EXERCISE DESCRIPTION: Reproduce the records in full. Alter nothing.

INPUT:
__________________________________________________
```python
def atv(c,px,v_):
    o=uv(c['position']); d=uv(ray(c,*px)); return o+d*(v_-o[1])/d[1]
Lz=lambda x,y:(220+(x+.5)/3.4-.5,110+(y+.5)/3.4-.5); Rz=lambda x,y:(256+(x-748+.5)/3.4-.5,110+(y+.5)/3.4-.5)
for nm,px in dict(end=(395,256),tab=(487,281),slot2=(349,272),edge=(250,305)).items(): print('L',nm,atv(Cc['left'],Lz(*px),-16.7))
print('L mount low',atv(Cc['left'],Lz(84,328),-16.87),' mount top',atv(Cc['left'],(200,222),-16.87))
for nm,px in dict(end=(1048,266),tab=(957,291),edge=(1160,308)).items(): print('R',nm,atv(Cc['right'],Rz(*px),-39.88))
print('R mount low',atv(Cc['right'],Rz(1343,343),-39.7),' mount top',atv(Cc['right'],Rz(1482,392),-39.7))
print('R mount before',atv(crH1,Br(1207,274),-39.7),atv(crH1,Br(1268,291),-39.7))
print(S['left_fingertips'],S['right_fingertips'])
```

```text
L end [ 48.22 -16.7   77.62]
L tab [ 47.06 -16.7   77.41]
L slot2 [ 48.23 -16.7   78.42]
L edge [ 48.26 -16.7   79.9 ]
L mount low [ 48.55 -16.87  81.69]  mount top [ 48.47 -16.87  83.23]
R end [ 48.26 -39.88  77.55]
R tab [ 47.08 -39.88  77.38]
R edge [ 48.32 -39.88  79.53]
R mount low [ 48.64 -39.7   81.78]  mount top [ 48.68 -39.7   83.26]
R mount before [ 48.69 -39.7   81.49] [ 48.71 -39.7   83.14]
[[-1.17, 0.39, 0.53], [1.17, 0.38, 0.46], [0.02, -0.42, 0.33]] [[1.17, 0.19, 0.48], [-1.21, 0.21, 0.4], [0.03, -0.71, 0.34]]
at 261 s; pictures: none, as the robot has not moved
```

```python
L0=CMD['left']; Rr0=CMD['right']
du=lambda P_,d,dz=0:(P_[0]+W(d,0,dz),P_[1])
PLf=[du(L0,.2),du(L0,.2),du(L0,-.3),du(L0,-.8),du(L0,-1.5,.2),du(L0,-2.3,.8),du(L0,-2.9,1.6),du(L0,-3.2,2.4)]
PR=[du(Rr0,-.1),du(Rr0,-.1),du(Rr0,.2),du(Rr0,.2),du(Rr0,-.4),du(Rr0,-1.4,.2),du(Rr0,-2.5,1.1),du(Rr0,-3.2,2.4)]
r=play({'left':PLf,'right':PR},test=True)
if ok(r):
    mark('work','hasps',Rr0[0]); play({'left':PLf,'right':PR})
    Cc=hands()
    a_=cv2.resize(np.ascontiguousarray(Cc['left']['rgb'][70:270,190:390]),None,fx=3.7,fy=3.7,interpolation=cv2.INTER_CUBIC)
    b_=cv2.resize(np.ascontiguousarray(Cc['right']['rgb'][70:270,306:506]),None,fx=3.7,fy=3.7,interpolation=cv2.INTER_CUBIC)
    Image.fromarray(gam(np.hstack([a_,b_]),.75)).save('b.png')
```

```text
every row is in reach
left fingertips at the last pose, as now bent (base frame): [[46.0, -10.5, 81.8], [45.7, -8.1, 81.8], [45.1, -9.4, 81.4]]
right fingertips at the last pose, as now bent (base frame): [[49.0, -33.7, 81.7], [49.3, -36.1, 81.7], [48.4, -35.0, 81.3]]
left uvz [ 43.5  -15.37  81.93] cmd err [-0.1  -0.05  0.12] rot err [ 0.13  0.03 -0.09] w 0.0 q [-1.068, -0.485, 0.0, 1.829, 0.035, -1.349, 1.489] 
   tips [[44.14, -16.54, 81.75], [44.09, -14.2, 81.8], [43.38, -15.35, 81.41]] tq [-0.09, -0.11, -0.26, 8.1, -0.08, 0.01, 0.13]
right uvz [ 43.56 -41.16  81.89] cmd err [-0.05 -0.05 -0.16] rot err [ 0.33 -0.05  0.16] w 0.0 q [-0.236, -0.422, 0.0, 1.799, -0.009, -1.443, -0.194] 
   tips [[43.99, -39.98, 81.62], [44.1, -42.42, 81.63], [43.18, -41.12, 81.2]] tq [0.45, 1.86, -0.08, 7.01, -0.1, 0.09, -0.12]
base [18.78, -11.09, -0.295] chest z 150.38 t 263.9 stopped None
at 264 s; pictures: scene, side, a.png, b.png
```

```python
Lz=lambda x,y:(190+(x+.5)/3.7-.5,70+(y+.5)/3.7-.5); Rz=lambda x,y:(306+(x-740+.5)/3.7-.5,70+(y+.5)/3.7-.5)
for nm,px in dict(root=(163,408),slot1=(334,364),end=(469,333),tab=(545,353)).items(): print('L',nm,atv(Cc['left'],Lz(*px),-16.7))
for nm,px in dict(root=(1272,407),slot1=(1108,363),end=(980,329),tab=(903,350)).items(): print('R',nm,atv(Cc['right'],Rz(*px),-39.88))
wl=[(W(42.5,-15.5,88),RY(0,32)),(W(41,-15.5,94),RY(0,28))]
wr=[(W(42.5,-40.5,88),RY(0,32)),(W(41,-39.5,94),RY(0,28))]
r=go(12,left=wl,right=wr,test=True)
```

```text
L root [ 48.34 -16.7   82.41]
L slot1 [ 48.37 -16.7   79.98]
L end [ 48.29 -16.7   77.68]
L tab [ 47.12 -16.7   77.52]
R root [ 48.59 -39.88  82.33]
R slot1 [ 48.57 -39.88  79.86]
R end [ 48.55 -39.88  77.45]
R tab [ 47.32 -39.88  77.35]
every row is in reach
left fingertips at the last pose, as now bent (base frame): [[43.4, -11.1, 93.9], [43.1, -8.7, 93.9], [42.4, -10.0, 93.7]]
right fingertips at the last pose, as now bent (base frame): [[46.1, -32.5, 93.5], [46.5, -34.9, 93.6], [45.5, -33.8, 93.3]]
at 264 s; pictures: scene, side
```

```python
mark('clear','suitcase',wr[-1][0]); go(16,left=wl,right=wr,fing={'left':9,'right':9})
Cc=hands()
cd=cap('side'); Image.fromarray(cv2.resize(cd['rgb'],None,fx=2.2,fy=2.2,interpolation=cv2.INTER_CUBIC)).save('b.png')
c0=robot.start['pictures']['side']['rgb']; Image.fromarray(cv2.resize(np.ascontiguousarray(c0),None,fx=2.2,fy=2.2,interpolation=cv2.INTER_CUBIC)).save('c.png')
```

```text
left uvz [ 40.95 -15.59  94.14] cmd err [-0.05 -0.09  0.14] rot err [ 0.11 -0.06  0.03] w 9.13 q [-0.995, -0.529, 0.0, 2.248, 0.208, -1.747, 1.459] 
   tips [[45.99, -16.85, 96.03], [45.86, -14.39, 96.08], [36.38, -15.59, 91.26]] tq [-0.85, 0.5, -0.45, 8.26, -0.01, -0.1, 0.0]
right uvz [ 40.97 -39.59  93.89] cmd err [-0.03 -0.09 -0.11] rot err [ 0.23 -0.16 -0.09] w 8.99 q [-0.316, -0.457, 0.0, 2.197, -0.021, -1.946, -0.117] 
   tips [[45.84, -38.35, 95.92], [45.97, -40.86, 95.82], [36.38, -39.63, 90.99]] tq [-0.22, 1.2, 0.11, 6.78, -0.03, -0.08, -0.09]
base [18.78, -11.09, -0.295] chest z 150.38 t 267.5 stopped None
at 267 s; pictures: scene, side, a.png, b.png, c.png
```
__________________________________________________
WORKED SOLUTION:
```python
def atv(c,px,v_):
    o=uv(c['position']); d=uv(ray(c,*px)); return o+d*(v_-o[1])/d[1]
Lz=lambda x,y:(220+(x+.5)/3.4-.5,110+(y+.5)/3.4-.5); Rz=lambda x,y:(256+(x-748+.5)/3.4-.5,110+(y+.5)/3.4-.5)
for nm,px in dict(end=(395,256),tab=(487,281),slot2=(349,272),edge=(250,305)).items(): print('L',nm,atv(Cc['left'],Lz(*px),-16.7))
print('L mount low',atv(Cc['left'],Lz(84,328),-16.87),' mount top',atv(Cc['left'],(200,222),-16.87))
for nm,px in dict(end=(1048,266),tab=(957,291),edge=(1160,308)).items(): print('R',nm,atv(Cc['right'],Rz(*px),-39.88))
print('R mount low',atv(Cc['right'],Rz(1343,343),-39.7),' mount top',atv(Cc['right'],Rz(1482,392),-39.7))
print('R mount before',atv(crH1,Br(1207,274),-39.7),atv(crH1,Br(1268,291),-39.7))
print(S['left_fingertips'],S['right_fingertips'])
```

```text
L end [ 48.22 -16.7   77.62]
L tab [ 47.06 -16.7   77.41]
L slot2 [ 48.23 -16.7   78.42]
L edge [ 48.26 -16.7   79.9 ]
L mount low [ 48.55 -16.87  81.69]  mount top [ 48.47 -16.87  83.23]
R end [ 48.26 -39.88  77.55]
R tab [ 47.08 -39.88  77.38]
R edge [ 48.32 -39.88  79.53]
R mount low [ 48.64 -39.7   81.78]  mount top [ 48.68 -39.7   83.26]
R mount before [ 48.69 -39.7   81.49] [ 48.71 -39.7   83.14]
[[-1.17, 0.39, 0.53], [1.17, 0.38, 0.46], [0.02, -0.42, 0.33]] [[1.17, 0.19, 0.48], [-1.21, 0.21, 0.4], [0.03, -0.71, 0.34]]
at 261 s; pictures: none, as the robot has not moved
```

```python
L0=CMD['left']; Rr0=CMD['right']
du=lambda P_,d,dz=0:(P_[0]+W(d,0,dz),P_[1])
PLf=[du(L0,.2),du(L0,.2),du(L0,-.3),du(L0,-.8),du(L0,-1.5,.2),du(L0,-2.3,.8),du(L0,-2.9,1.6),du(L0,-3.2,2.4)]
PR=[du(Rr0,-.1),du(Rr0,-.1),du(Rr0,.2),du(Rr0,.2),du(Rr0,-.4),du(Rr0,-1.4,.2),du(Rr0,-2.5,1.1),du(Rr0,-3.2,2.4)]
r=play({'left':PLf,'right':PR},test=True)
if ok(r):
    mark('work','hasps',Rr0[0]); play({'left':PLf,'right':PR})
    Cc=hands()
    a_=cv2.resize(np.ascontiguousarray(Cc['left']['rgb'][70:270,190:390]),None,fx=3.7,fy=3.7,interpolation=cv2.INTER_CUBIC)
    b_=cv2.resize(np.ascontiguousarray(Cc['right']['rgb'][70:270,306:506]),None,fx=3.7,fy=3.7,interpolation=cv2.INTER_CUBIC)
    Image.fromarray(gam(np.hstack([a_,b_]),.75)).save('b.png')
```

```text
every row is in reach
left fingertips at the last pose, as now bent (base frame): [[46.0, -10.5, 81.8], [45.7, -8.1, 81.8], [45.1, -9.4, 81.4]]
right fingertips at the last pose, as now bent (base frame): [[49.0, -33.7, 81.7], [49.3, -36.1, 81.7], [48.4, -35.0, 81.3]]
left uvz [ 43.5  -15.37  81.93] cmd err [-0.1  -0.05  0.12] rot err [ 0.13  0.03 -0.09] w 0.0 q [-1.068, -0.485, 0.0, 1.829, 0.035, -1.349, 1.489] 
   tips [[44.14, -16.54, 81.75], [44.09, -14.2, 81.8], [43.38, -15.35, 81.41]] tq [-0.09, -0.11, -0.26, 8.1, -0.08, 0.01, 0.13]
right uvz [ 43.56 -41.16  81.89] cmd err [-0.05 -0.05 -0.16] rot err [ 0.33 -0.05  0.16] w 0.0 q [-0.236, -0.422, 0.0, 1.799, -0.009, -1.443, -0.194] 
   tips [[43.99, -39.98, 81.62], [44.1, -42.42, 81.63], [43.18, -41.12, 81.2]] tq [0.45, 1.86, -0.08, 7.01, -0.1, 0.09, -0.12]
base [18.78, -11.09, -0.295] chest z 150.38 t 263.9 stopped None
at 264 s; pictures: scene, side, a.png, b.png
```

```python
Lz=lambda x,y:(190+(x+.5)/3.7-.5,70+(y+.5)/3.7-.5); Rz=lambda x,y:(306+(x-740+.5)/3.7-.5,70+(y+.5)/3.7-.5)
for nm,px in dict(root=(163,408),slot1=(334,364),end=(469,333),tab=(545,353)).items(): print('L',nm,atv(Cc['left'],Lz(*px),-16.7))
for nm,px in dict(root=(1272,407),slot1=(1108,363),end=(980,329),tab=(903,350)).items(): print('R',nm,atv(Cc['right'],Rz(*px),-39.88))
wl=[(W(42.5,-15.5,88),RY(0,32)),(W(41,-15.5,94),RY(0,28))]
wr=[(W(42.5,-40.5,88),RY(0,32)),(W(41,-39.5,94),RY(0,28))]
r=go(12,left=wl,right=wr,test=True)
```

```text
L root [ 48.34 -16.7   82.41]
L slot1 [ 48.37 -16.7   79.98]
L end [ 48.29 -16.7   77.68]
L tab [ 47.12 -16.7   77.52]
R root [ 48.59 -39.88  82.33]
R slot1 [ 48.57 -39.88  79.86]
R end [ 48.55 -39.88  77.45]
R tab [ 47.32 -39.88  77.35]
every row is in reach
left fingertips at the last pose, as now bent (base frame): [[43.4, -11.1, 93.9], [43.1, -8.7, 93.9], [42.4, -10.0, 93.7]]
right fingertips at the last pose, as now bent (base frame): [[46.1, -32.5, 93.5], [46.5, -34.9, 93.6], [45.5, -33.8, 93.3]]
at 264 s; pictures: scene, side
```

```python
mark('clear','suitcase',wr[-1][0]); go(16,left=wl,right=wr,fing={'left':9,'right':9})
Cc=hands()
cd=cap('side'); Image.fromarray(cv2.resize(cd['rgb'],None,fx=2.2,fy=2.2,interpolation=cv2.INTER_CUBIC)).save('b.png')
c0=robot.start['pictures']['side']['rgb']; Image.fromarray(cv2.resize(np.ascontiguousarray(c0),None,fx=2.2,fy=2.2,interpolation=cv2.INTER_CUBIC)).save('c.png')
```

```text
left uvz [ 40.95 -15.59  94.14] cmd err [-0.05 -0.09  0.14] rot err [ 0.11 -0.06  0.03] w 9.13 q [-0.995, -0.529, 0.0, 2.248, 0.208, -1.747, 1.459] 
   tips [[45.99, -16.85, 96.03], [45.86, -14.39, 96.08], [36.38, -15.59, 91.26]] tq [-0.85, 0.5, -0.45, 8.26, -0.01, -0.1, 0.0]
right uvz [ 40.97 -39.59  93.89] cmd err [-0.03 -0.09 -0.11] rot err [ 0.23 -0.16 -0.09] w 8.99 q [-0.316, -0.457, 0.0, 2.197, -0.021, -1.946, -0.117] 
   tips [[45.84, -38.35, 95.92], [45.97, -40.86, 95.82], [36.38, -39.63, 90.99]] tq [-0.22, 1.2, 0.11, 6.78, -0.03, -0.08, -0.09]
base [18.78, -11.09, -0.295] chest z 150.38 t 267.5 stopped None
at 267 s; pictures: scene, side, a.png, b.png, c.png
```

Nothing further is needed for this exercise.